Mas isso é o cúmulo! Mata minhas violetas e ainda por cima me chama de vegetariano!

ALICE

Sinto muito! Foi a única idéia que pintou na minha cabeça...

ERNESTO

Pois eu vou sair agora e comer um filé enorme... o maior que eu encontrar!

(Sai.)

CENA 7

ALICE

Coitado! Tão jovem e tão neurastênico... Mas, descontando aquele ar de superioridade insuportável, até que ele é simpático. Eu vou fazer uma surpresa pra ele! (Pega um livro que estava escondido.) Vamos ver: duas xícaras de farinha de trigo... (Com o livro na mão vai até o armário da cozinha e olha.) Tudo bem. Duas colheres de azeite. Certo. Dois ovos. Uma lingüiça média. (Pausa. Pensa.) Pronto. Começou a complicar... O que é uma lingüiça média? Um palmo? Bom, a grande deve ser assim... (Confusa, falando para o livro) Custava alguma coisa ser mais explícito? Dizer: 15, 20 centímetros? Assim fica difícil...

VOZ DA MÃE

Não faça nenhuma bobagem. Um passo em falso e tudo está perdido. Quem ama deve saber adivinhar os menores desejos do ser amado, elogiar sempre as suas qualidades... Amar é

(38)

esquecer de si mesmo em benefício do outro; amar é colocar os próprios prazeres em segundo plano, é abrir mão dos nossos caprichos e interesses mesquinhos, é doar-se completamente...

(Alice fecha a porta do armário da cozinha, que deixou aberta, e pára a voz da mãe. Ouve barulho e percebe que Ernesto está chegando. Guarda correndo os utensílios de cozinha e esconde o livro no armário da sala.)

CENA 8

(Quando Ernesto entra, ela já está deitada no tapete, com o head-fone no ouvido, de olhos fechados, batendo os pés no ritmo da música. Ele traz um embrulho de presente na mão. Joga-o perto dela e sai para a cozinha.)

ALICE (assustando-se) Ai! Que é isso?

ERNESTO Abre!

ALICE (sem ouvir) Heim?

ERNESTO (tirando-lhe o fone de ouvido) - Abre!

ALICE (abre o embrulho, tira um vestido e examina-o) Que é isso?

ERNESTO Um vestido!

(39)

ALICE Que é um vestido eu estou vendo, mas pra que é isso?

ERNESTO A gente não vai sair, hoje de noite? Trouxe pra você!

ALICE Pra quem? ERNESTO Pra você! ALICE Pra mim?

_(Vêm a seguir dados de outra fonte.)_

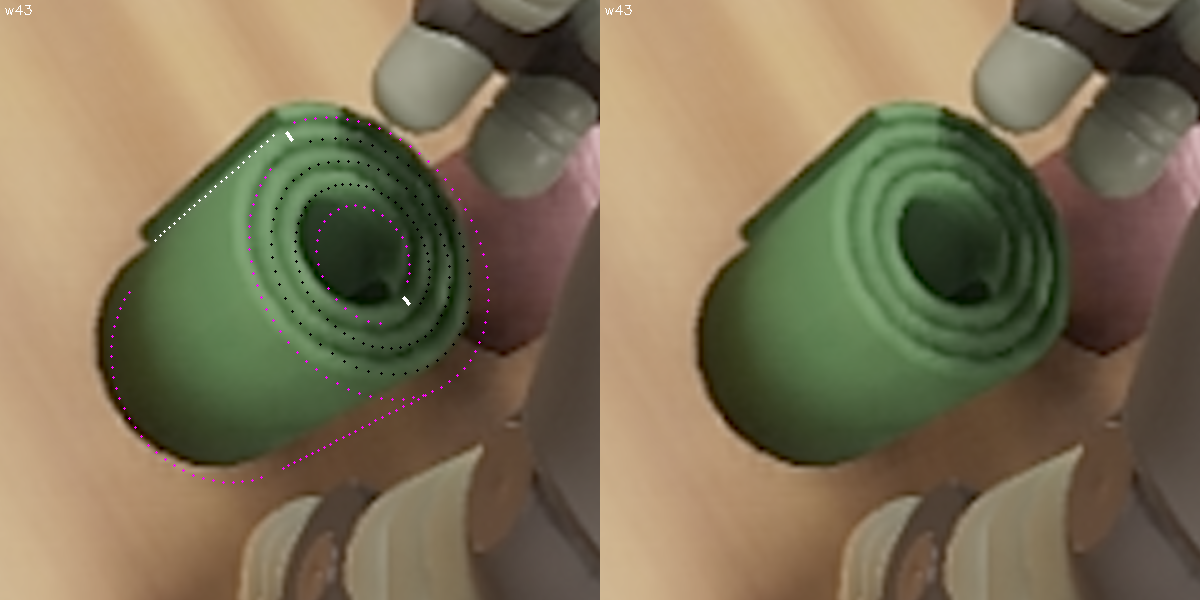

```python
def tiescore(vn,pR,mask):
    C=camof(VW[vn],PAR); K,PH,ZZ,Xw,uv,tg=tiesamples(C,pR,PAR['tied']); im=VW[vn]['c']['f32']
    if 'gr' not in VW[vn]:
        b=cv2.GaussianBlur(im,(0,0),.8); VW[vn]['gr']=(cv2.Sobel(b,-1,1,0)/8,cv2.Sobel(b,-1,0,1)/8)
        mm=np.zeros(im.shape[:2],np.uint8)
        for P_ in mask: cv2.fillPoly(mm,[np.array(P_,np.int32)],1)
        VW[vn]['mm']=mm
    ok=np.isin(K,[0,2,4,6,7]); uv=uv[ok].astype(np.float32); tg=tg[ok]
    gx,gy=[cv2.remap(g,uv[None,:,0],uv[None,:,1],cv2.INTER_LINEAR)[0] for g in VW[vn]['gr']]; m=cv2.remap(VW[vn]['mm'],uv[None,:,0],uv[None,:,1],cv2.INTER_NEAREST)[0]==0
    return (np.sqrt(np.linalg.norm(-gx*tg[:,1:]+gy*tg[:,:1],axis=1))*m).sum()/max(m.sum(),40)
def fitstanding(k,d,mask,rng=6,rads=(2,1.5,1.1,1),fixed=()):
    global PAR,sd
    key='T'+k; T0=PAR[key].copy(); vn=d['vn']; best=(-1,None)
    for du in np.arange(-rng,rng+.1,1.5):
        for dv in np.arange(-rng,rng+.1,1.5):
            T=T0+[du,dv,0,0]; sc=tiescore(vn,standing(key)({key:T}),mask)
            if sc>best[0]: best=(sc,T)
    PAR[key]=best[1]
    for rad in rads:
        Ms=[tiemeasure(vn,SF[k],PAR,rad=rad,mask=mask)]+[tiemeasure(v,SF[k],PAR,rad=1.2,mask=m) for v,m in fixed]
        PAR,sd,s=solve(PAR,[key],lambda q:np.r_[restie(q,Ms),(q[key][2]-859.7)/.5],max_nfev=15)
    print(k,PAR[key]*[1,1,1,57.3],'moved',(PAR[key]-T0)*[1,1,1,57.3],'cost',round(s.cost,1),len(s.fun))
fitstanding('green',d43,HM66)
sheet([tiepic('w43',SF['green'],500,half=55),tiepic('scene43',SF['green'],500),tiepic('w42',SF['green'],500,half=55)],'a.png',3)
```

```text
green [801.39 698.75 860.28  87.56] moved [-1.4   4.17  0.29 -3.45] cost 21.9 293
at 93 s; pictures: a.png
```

ERNESTO (começando a se impacientar) É! Pra você. ALICE Pra mim ? ERNESTO Pronto! Começou. ALICE Eu só estou perguntando! ERNESTO (irritado) Quem é que usa vestido aqui? Eu ou você?

ALICE (espantada, olhando para si mesma) Que eu saiba, nem eu nem você!

(40)

ERNESTO Você não vai vestir?

ALICE Você comprou este vestido pra mim? Eu não acredito.

ERNESTO (rindo) Comprei!

ALICE Pra mim?

ERNESTO Foi! Gostou? É lindo, né?

(Ela sobe para o mezanino, vai para a frente de um espelho e coloca o vestido sobre o corpo.)

ERNESTO (falando de baixo, da sala)

É lindo, né? Eu sabia que você ia gostar... desde aquele dia que a gente passou na porta daquela loja, e você ficou olhando... Eu vi que você tinha gostado... (Estranha o silêncio dela.) Não é lindo?

ALICE (descendo)

É horrível! A roupa que eu gostei estava do lado desse... disso aqui! Ah! Meu deus! Onde eu tava com a cabeça na hora que... Agora eu sei porque é que acontece tanta tragédia conjugal! Porque só de pensar que você comprou isso aqui, pensando em mim, eu tenho vontade de te matar...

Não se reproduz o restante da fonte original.